September 12, 2008


CBOT Corn Review on Thursday: Drifts lower as trade awaits USDA report



Chicago Board of Trade corn futures drifted lower Thursday, with positioning and caution ahead of Friday's crop production report limiting price movement, traders said.


September corn, which is in delivery, ended down 1/4 cent to US$5.22 1/4. December corn ended down 3 1/2 cents to US$5.33 1/4 and March corn ended down 3 1/2 cents to US$5.52 1/4.


Thursday's market stalled due to "a cessation of trading interest ahead of tomorrow's report," said Joel Karlin, analyst for Western Milling.


"It appears the path of least resistance is lower," Karlin added.


Short-covering limited losses, traders said, as the market is oversold following consistent losses this week. But as with all recent climbs in the market, Thursday's rally was fleeting, a trader noted.

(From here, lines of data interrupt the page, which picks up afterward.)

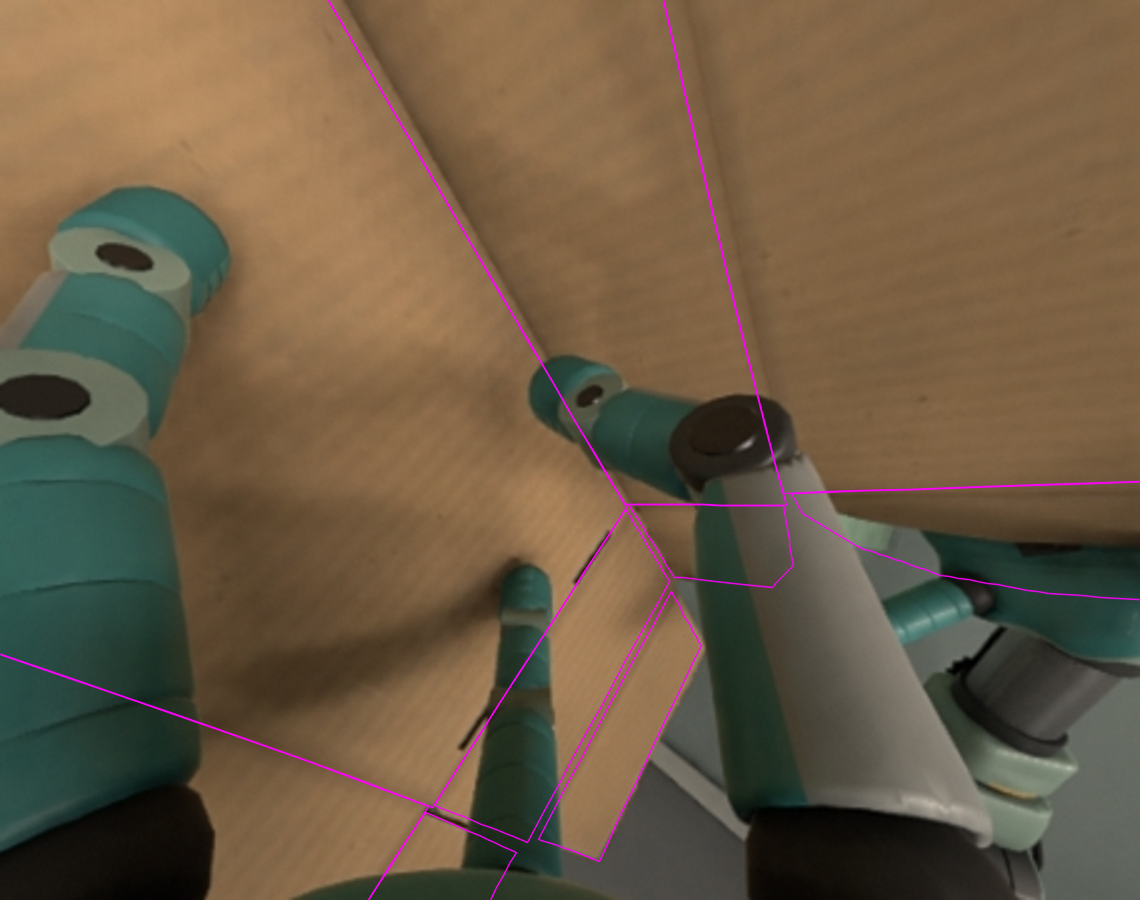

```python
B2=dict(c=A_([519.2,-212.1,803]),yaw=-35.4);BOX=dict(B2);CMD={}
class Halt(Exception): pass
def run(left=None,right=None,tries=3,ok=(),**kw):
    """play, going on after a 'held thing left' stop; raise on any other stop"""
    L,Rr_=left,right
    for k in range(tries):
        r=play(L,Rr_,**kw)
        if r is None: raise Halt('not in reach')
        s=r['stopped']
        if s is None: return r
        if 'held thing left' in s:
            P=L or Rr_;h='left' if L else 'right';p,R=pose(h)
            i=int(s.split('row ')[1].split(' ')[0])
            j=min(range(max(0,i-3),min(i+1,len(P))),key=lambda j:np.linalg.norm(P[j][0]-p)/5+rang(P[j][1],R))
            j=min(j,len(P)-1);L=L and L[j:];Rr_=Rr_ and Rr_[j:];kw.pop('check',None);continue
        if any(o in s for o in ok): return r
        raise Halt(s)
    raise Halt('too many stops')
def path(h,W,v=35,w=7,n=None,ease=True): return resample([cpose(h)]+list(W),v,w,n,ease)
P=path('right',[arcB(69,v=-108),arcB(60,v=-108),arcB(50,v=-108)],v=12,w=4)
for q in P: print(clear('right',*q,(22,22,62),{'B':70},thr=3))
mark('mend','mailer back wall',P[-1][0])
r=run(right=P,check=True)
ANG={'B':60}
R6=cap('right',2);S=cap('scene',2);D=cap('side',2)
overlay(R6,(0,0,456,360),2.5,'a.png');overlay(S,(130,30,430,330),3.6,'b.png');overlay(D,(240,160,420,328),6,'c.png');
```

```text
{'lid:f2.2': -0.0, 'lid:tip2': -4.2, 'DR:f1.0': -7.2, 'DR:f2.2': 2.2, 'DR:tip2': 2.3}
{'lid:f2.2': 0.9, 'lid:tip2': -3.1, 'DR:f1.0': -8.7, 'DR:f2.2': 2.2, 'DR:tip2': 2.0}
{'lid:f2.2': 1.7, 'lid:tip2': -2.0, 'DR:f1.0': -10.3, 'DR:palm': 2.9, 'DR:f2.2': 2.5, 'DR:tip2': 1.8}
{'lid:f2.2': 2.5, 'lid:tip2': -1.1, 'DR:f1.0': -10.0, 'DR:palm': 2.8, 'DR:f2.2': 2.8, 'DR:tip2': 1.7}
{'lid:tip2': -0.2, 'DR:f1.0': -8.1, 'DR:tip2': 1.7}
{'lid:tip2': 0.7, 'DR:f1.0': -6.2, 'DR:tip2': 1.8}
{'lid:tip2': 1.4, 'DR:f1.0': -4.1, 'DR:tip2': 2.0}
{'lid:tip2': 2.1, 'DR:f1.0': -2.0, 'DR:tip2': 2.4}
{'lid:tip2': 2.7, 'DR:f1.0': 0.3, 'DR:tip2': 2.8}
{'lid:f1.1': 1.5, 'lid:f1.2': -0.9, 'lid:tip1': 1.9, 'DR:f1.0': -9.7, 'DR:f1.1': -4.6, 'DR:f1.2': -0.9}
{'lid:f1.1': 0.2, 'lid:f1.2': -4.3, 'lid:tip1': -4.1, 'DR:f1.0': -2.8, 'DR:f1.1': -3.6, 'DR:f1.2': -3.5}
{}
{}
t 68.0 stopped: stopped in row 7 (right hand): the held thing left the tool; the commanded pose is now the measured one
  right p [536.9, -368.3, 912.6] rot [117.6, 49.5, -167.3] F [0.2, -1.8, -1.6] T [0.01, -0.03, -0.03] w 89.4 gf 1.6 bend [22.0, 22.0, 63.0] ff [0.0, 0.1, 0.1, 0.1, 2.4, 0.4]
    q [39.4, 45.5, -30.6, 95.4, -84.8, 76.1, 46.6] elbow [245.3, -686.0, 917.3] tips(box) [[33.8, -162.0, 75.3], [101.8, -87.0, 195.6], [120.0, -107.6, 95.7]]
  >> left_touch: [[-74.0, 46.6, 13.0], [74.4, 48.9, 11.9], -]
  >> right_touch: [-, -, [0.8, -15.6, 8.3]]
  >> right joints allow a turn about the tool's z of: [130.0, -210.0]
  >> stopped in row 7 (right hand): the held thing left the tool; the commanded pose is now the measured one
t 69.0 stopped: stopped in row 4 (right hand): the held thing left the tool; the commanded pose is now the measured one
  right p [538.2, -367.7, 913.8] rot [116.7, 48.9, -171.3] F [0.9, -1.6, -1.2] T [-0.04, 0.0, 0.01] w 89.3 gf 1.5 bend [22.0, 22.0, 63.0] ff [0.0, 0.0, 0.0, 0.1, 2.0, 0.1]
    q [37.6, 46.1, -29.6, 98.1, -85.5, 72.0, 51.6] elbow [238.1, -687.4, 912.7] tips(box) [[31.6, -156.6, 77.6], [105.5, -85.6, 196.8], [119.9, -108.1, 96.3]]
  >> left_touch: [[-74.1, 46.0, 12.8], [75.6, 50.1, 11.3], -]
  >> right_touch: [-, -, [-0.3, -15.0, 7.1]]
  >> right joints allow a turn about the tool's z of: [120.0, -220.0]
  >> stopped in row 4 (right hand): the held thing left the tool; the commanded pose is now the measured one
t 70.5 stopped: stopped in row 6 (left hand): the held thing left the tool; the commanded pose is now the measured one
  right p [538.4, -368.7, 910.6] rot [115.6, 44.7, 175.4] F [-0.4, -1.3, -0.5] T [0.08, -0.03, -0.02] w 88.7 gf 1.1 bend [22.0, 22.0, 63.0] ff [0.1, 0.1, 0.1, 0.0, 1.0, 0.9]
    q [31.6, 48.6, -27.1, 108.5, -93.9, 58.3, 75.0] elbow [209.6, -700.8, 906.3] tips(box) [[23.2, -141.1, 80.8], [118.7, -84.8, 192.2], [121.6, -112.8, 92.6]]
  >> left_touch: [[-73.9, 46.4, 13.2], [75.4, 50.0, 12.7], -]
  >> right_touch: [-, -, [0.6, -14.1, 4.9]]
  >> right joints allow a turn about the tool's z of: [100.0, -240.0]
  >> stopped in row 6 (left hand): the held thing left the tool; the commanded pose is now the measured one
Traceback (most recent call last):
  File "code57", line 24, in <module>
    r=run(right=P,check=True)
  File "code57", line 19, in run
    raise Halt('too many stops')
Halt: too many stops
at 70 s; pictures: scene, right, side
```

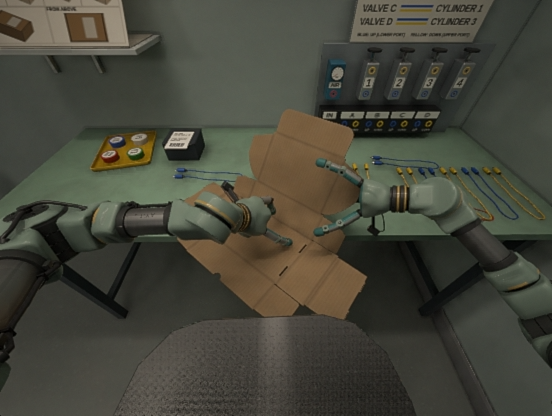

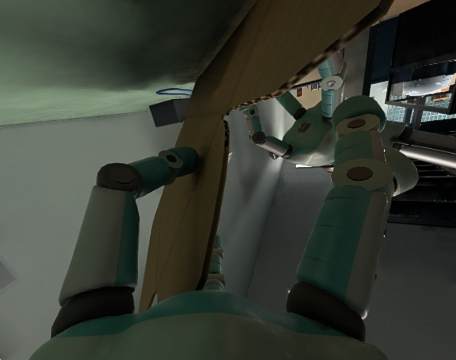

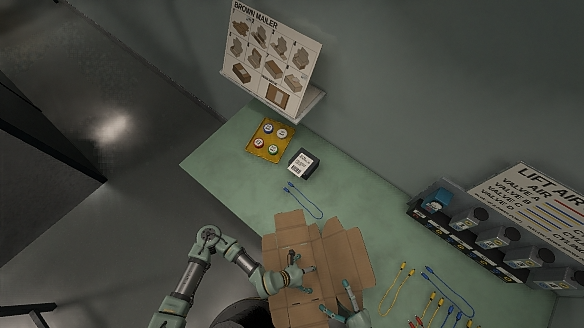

The USDA's crop production and supply and demand estimates will be released Friday at 8:30 a.m. EDT. Analysts on average expect the government to reduce its production estimate, to 12.152 billion bushels from 12.288 billion, and its yield estimate to 153.3 bushels per acre from 155 bushels.


Many traders and analysts say the report will not be a good indicator of final production numbers, because of a late planting season that has left the USDA with less information to analyze than they would normally have for the September report.


Bulls need a supportive report to finally spark a sustained rally, traders and analysts say.


"If it's a benign report, we'll return to trading the macro components we've kind of been a slave to," a trader said.


Prices have dropped steadily the past couple of weeks, from an intraday high of US$6.23 in the December contract Aug. 25. Some analysts said the market could be on the way to testing its low last month of US$5.04, especially if Friday's report isn't bullish.


Weather was not a major factor in Thursday's activity, although traders were eyeing Hurricane Ike, which is forecast to make landfall in Texas this week. Ike's remnants could provide some beneficial rains for the crop, but flooding is a concern, traders said.


CBOT oats futures continued their slide, with prices hitting their lowest point since early January. Trading was light Thursday, and oats remained under pressure from other grains and its own fundamental weakness, a trader said.


September oats ended down 7 1/2 cents to US$3.17 per bushel, December oats ended down 7 1/2 cents to US$3.30 and March oats ended down 7 1/2 cents to US$3.47 1/2.